Tokyo Content 2017 goes beyond anime and manga
LOS ANGELES, July 2, (RTRS): Last week’s Tokyo Content 2017 was an eye-popping demonstration of just how wide-ranging the definition of “content” has become in Japan. With its seven exhibitions and 1,650 exhibitors, the trade show featured the anime, manga and games that have become emblematic of “Japanese content” to the world at large.
But the cavernous exhibition halls were also abuzz with visitors examining and experiencing the latest advances in entertainment technology, particularly in augmented-reality and virtual-reality software and hardware. At the booth of Hado, which designs entertainment content for Fuji TV, TV Tokyo and other clients, visitors played Hado Shoot, a game in which players wearing VR headsets shot virtual light balls at each other and racked up points by scoring body hits.

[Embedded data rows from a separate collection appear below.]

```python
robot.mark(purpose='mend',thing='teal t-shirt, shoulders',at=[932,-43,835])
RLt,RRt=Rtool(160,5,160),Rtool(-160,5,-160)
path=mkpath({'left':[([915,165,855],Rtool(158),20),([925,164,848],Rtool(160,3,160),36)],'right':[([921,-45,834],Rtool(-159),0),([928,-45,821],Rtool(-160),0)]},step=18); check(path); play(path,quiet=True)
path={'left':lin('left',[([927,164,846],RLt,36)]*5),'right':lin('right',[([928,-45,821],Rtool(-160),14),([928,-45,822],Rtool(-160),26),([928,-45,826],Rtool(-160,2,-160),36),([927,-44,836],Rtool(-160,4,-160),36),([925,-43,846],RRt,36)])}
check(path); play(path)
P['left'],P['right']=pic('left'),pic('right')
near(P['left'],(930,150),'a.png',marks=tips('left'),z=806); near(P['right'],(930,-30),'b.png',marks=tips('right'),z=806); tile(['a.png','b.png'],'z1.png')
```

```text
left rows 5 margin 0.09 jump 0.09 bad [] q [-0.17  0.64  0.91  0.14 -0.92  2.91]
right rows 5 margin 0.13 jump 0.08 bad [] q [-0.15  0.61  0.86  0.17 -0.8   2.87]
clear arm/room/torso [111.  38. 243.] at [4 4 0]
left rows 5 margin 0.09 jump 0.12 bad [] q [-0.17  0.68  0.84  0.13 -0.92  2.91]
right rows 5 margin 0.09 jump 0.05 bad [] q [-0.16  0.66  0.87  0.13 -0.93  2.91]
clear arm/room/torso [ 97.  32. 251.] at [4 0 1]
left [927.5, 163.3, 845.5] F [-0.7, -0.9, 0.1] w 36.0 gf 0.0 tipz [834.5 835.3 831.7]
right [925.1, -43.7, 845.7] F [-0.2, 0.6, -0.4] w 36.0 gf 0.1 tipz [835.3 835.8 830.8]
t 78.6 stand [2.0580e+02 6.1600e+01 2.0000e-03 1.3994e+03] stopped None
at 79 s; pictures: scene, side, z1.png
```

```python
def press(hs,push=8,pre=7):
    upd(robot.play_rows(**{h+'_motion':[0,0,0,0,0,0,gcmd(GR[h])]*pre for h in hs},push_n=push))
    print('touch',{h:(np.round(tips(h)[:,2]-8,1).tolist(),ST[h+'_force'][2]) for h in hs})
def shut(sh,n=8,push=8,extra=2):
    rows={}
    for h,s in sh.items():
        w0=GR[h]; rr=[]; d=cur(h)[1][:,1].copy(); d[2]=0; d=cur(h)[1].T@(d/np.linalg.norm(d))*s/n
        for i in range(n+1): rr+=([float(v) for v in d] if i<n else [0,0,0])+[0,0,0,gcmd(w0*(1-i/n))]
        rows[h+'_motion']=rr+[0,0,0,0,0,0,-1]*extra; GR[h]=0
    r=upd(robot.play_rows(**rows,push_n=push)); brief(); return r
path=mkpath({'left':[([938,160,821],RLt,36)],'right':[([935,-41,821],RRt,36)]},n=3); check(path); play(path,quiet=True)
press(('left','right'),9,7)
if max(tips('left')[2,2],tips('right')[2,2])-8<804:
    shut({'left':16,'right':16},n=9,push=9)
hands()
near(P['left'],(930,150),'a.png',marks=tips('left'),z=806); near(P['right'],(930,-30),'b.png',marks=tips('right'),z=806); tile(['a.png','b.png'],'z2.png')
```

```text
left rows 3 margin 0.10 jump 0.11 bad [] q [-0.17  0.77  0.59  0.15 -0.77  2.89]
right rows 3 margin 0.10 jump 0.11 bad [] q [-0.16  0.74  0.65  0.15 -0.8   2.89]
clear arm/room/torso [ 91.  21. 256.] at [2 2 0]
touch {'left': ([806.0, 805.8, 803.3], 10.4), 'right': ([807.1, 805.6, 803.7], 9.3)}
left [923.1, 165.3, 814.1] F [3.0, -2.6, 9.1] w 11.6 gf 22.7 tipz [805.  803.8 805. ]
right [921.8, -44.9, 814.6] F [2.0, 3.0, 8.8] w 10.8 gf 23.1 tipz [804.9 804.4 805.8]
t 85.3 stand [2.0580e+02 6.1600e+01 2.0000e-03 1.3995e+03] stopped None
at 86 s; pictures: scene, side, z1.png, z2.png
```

Meanwhile, Marza Animation Planet, a CGI animation house affiliated with Sega, offered a VR exhibit inspired by the “Resident Evil” sci-fi/ fantasy action series. Visitors tried to thread their way through a 3D battle in an underground corridor without getting blasted.
Courtesy of music producer Grandfunk Inc. and animation studio Koo-ki was “Around the Sound,” an immersive 360-degree VR environment that melded music and colored triangles, cubes and other shapes to entrancing effect.
In a keynote address, Naomi Tomita, head of robotics company Hapi-Robo St and chief information officer for the Huis Ten Bosch theme park, said that the ultimate goal for VR development was the “merging of the ‘virtual’ and the ‘real’ as the technology advances.”